Potatoes Category
America's most popular vegetable, potatoes can be boiled, baked, fried, microwaved, steamed, or roasted, with or without their peels. They're often paired with butter, sour cream, or oil, but left to themselves they're quite low in calories and loaded with nutrients.
Store them in a cool, dark, dry, well-ventilated place.
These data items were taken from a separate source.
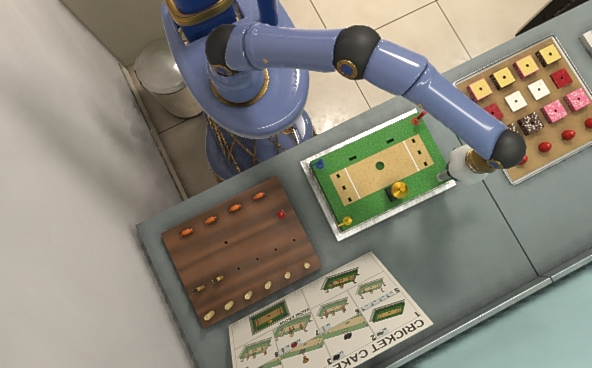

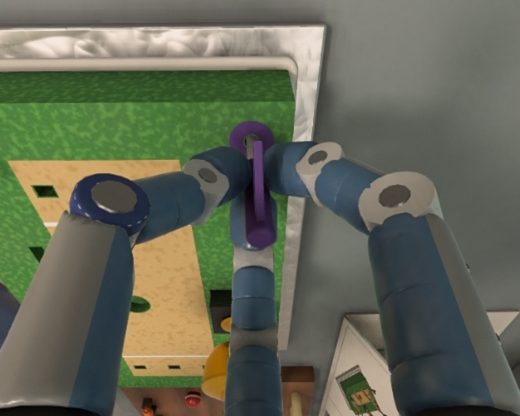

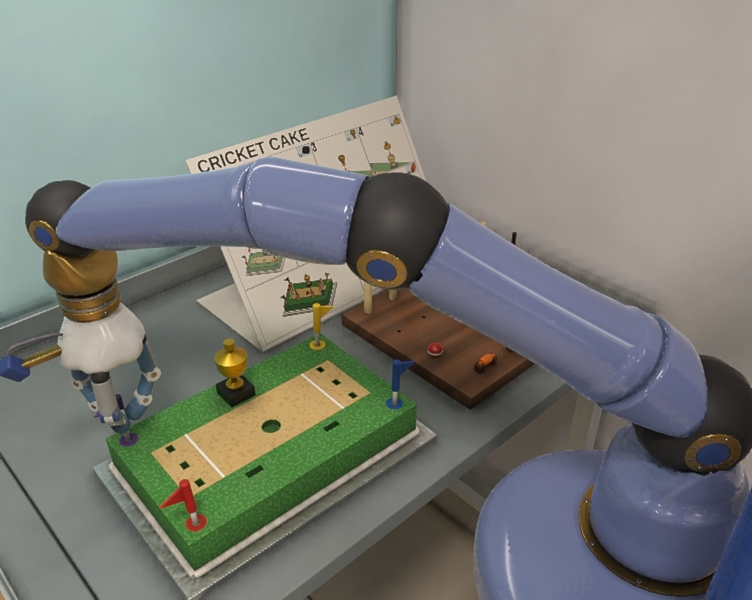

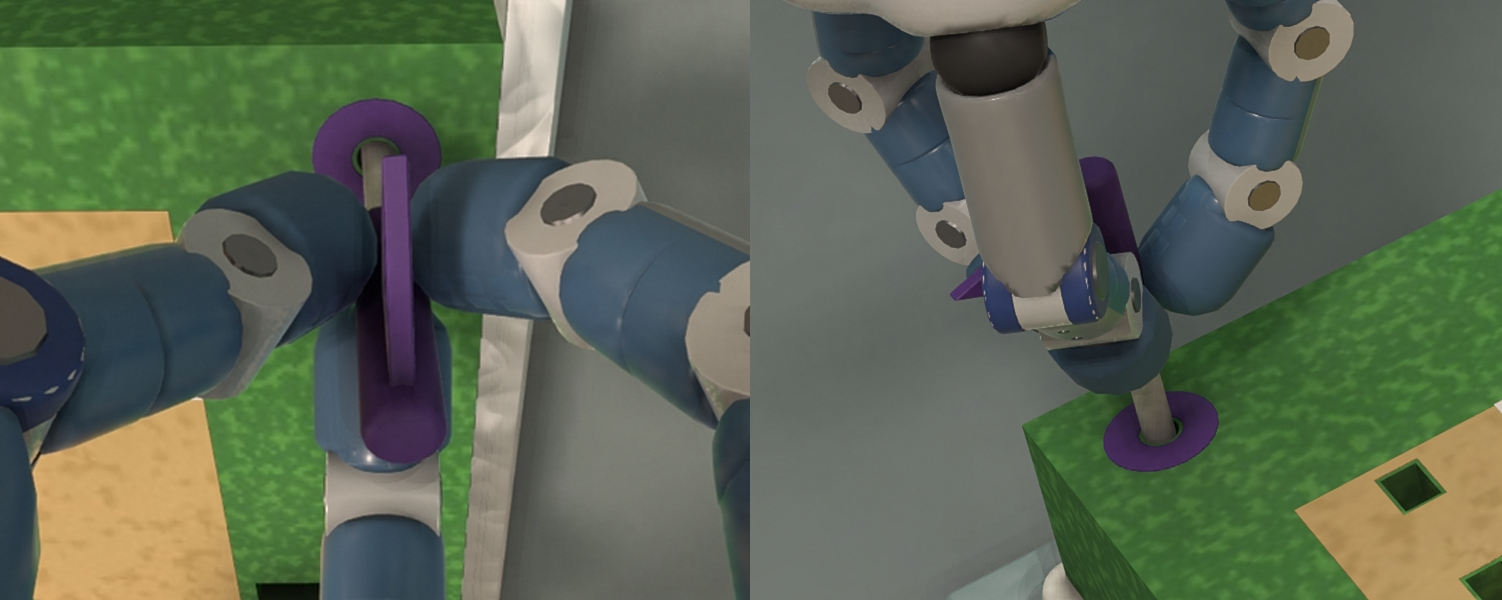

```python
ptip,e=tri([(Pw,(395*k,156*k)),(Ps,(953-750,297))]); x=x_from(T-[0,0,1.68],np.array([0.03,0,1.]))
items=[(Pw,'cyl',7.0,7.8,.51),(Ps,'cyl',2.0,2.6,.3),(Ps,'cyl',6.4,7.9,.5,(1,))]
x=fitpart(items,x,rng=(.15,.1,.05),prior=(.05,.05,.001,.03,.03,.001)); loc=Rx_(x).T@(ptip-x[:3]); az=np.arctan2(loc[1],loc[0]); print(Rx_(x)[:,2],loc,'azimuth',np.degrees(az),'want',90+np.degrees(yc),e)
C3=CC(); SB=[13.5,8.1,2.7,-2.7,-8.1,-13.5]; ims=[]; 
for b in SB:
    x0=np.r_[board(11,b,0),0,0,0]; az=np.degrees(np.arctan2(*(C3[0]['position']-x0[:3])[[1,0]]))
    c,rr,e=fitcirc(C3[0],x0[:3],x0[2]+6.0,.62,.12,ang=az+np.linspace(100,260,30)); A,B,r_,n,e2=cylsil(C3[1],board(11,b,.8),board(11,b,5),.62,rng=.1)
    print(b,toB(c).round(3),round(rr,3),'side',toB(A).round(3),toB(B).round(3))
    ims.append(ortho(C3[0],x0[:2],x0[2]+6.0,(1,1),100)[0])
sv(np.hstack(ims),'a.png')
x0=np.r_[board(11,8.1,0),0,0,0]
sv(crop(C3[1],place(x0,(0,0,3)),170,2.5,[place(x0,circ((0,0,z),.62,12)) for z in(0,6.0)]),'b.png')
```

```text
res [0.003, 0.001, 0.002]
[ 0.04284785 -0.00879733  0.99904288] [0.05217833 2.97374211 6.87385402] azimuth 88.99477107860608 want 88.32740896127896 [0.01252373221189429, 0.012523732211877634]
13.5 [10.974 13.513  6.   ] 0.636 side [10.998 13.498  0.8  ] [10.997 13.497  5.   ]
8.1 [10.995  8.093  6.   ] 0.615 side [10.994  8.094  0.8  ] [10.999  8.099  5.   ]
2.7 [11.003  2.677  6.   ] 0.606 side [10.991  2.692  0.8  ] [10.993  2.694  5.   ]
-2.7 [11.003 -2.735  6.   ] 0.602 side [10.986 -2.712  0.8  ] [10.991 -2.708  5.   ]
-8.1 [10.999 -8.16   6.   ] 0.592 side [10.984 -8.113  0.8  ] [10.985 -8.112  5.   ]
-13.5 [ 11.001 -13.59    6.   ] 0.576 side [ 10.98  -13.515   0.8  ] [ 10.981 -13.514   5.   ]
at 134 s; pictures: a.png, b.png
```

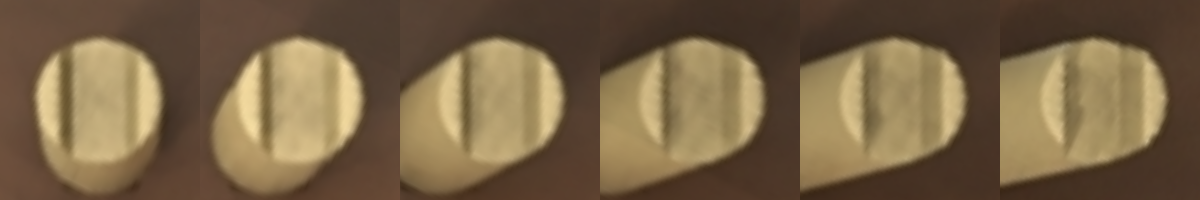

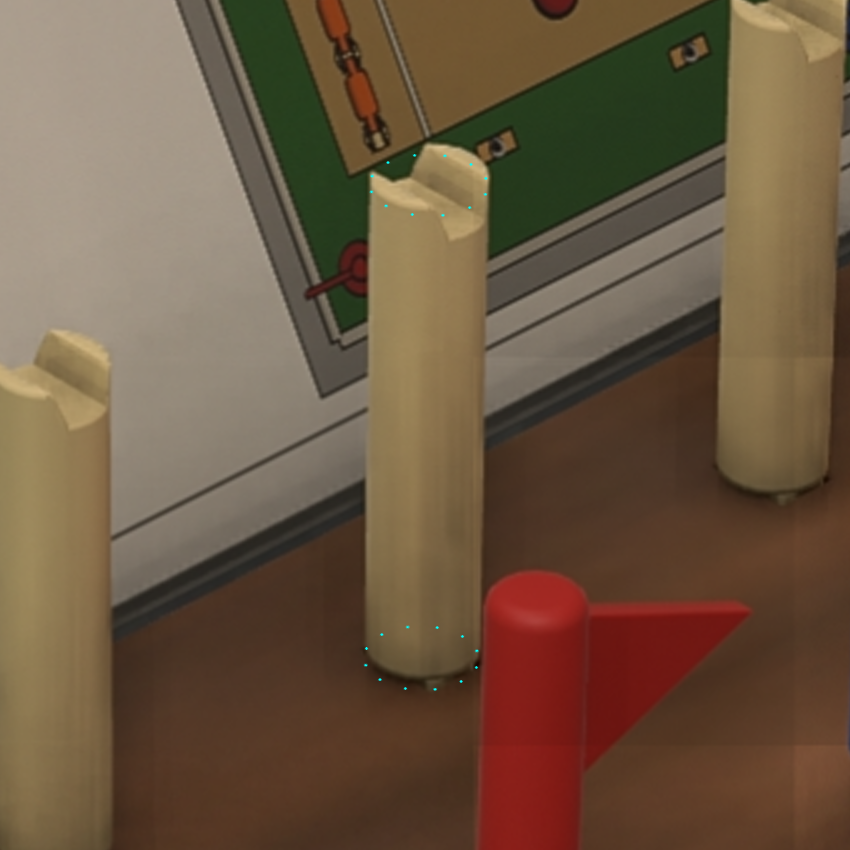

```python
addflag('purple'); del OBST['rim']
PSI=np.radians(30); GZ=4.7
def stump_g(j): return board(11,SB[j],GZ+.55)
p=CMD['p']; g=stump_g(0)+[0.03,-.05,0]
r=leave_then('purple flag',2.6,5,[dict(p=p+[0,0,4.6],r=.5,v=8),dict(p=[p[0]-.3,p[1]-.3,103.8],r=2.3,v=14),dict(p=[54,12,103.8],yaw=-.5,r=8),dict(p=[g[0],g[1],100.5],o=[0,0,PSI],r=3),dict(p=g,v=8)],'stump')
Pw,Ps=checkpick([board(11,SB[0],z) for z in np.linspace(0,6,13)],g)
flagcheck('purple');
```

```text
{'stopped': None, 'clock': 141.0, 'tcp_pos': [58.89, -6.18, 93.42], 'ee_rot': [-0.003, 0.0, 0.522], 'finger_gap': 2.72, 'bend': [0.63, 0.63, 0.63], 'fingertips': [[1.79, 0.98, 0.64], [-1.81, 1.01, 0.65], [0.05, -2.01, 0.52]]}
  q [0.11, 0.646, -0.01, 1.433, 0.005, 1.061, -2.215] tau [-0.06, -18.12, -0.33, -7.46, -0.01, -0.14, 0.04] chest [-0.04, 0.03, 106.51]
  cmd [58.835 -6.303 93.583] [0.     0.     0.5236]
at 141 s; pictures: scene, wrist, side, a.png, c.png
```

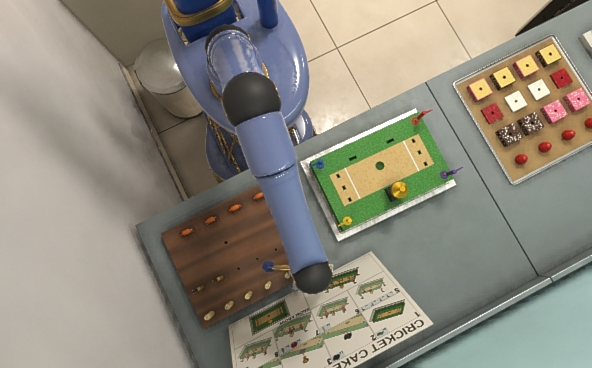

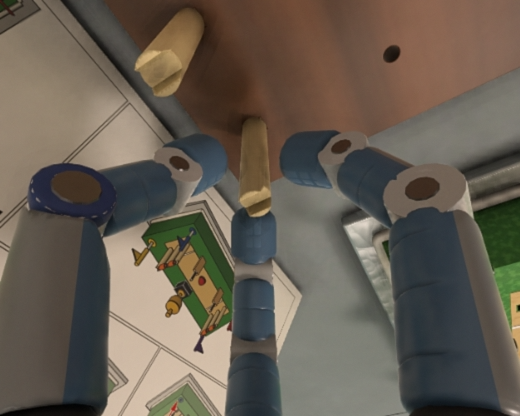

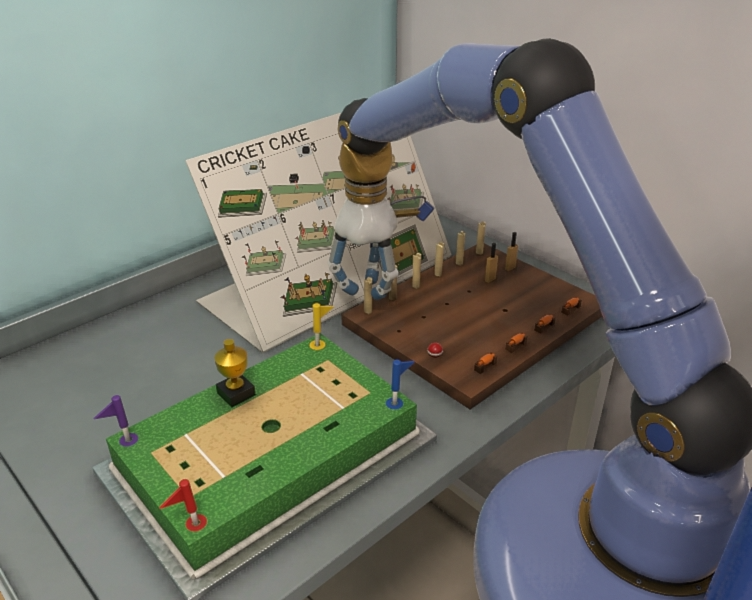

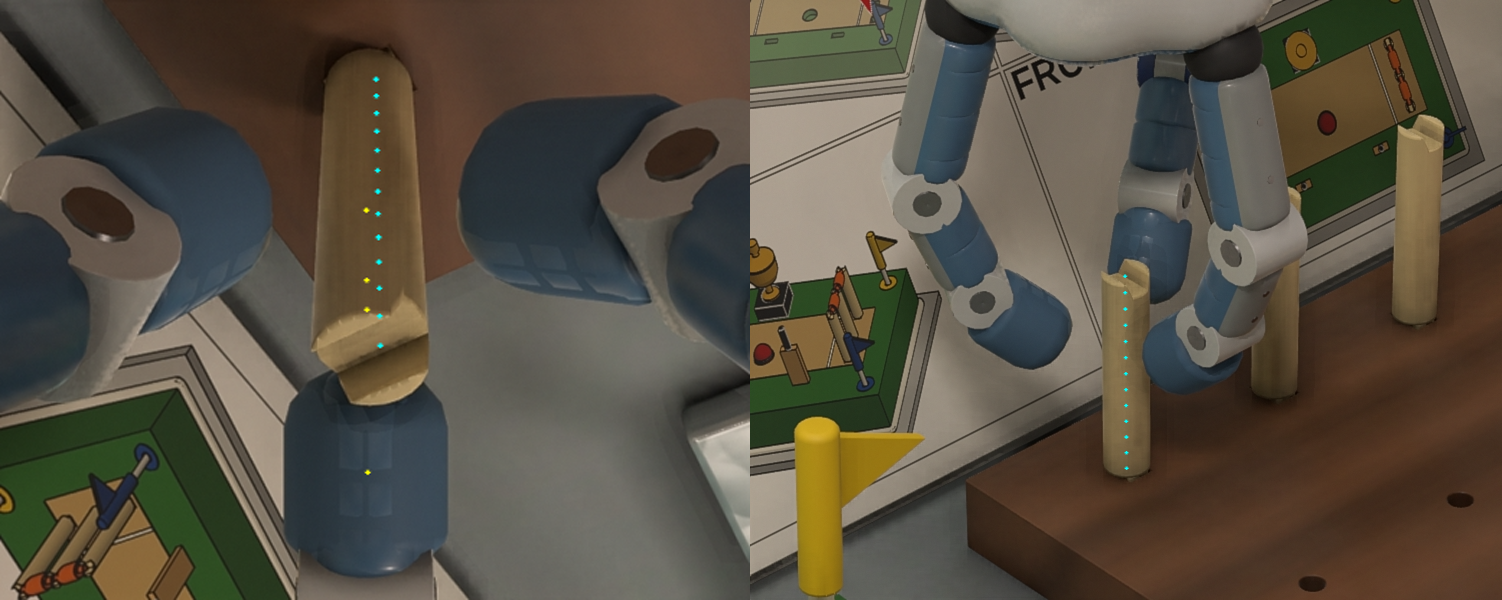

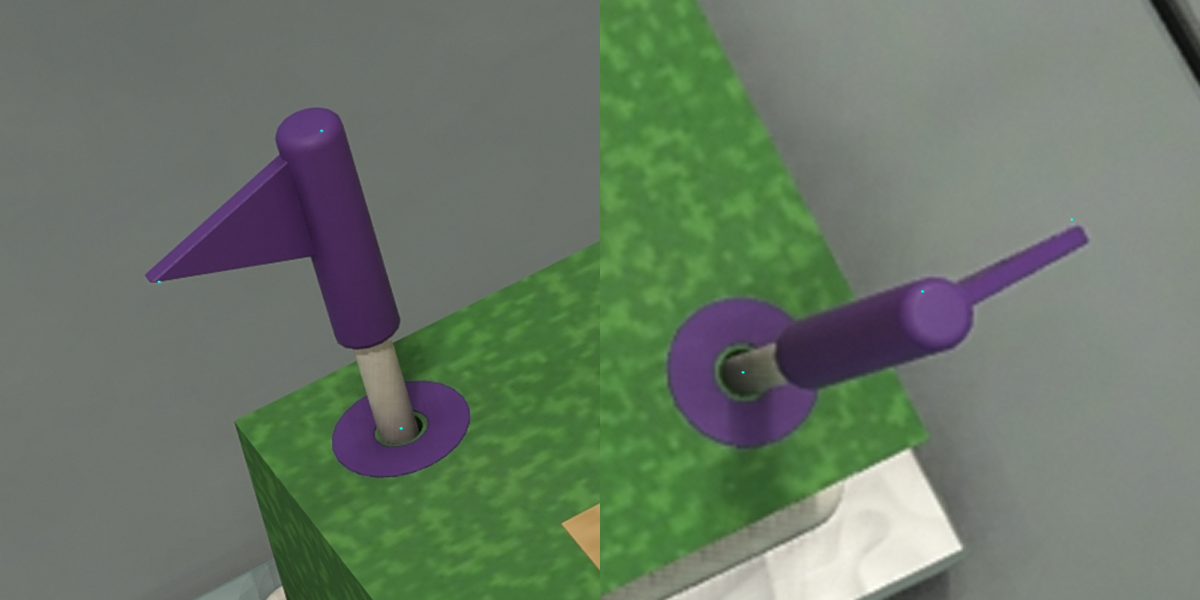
Don't refrigerate them--doing so converts some of the potato's starch to sugar. And don't expose them to direct sunlight, which turns them green and makes them bitter.
Scrape away any sprouts or green spots, since they might contain a mildly toxic compound called solanine.
For substitutions for potatoes in general, click here.
Varieties:
Potatoes with a high starch content, like russets, bake well and yield light and fluffy mashed potatoes. Those with a low starch content, like red-skinned potatoes, hold their shape after cooking, and are great for making potato salads and scalloped potatoes. Medium starch potatoes are called all-purpose potatoes, and they'll work in most potato dishes.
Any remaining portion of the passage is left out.